Dès qu’il est question d’évaluation des formations, le nom de Kirkpatrick apparaît rapidement dans les échanges. Si de nombreux professionnels de la formation connaissent le fameux modèle éponyme, plus rares sont ceux à savoir qu’il a bénéficié d’une mise à jour importante. Quels sont les changements apportés par le nouveau modèle de Kirkpatrick ? Et quels en sont les bénéfices concrets pour relever (enfin !) le défi de l’évaluation de l’impact des formations ?

À l’origine furent les quatre niveaux d’évaluation de Kirkpatrick…

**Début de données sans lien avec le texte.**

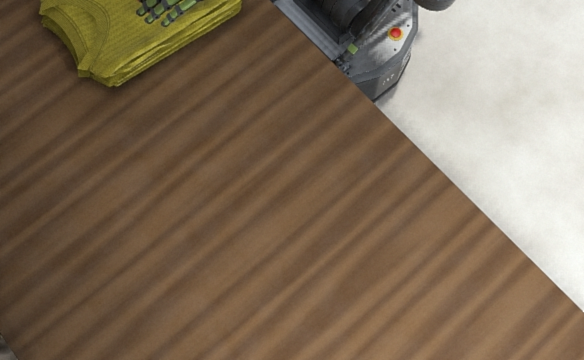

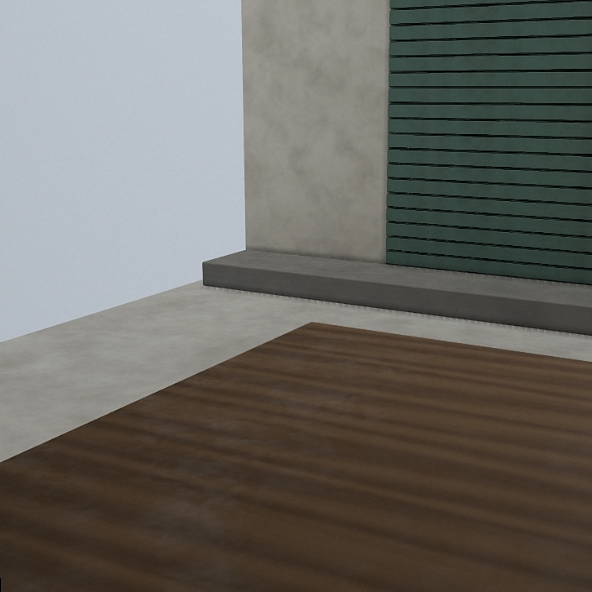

Petit retour en arrière. Il y a quelques décennies, Donald Kirkpatrick, un chercheur américain, s’interroge sur les effets possibles d’une formation. De cette réflexion découlent quatre articles écrits en 1959, chacun décrivant un niveau d’évaluation (les définitions proposées ici sont les dernières en date, en lien avec le nouveau modèle présenté plus loin) :

  • Niveau 1 – Réaction (Reaction) : À quel point les participants trouvent la formation satisfaisante, impliquante et pertinente par rapport à leur travail.
  • Niveau 2 – Apprentissage (Learning) : À quel point les participants acquièrent les connaissances, les compétences, l’attitude, la confiance et l’engagement attendus du fait de leur participation à la formation.
  • Niveau 3 – Comportement (Behavior) : À quel point les participants appliquent ce qu’ils ont appris pendant la formation lorsqu’ils sont de retour au travail.
  • Niveau 4 – Résultats (Results) : À quel point les résultats visés sont atteints à la suite de la formation et du programme de soutien et de responsabilisation.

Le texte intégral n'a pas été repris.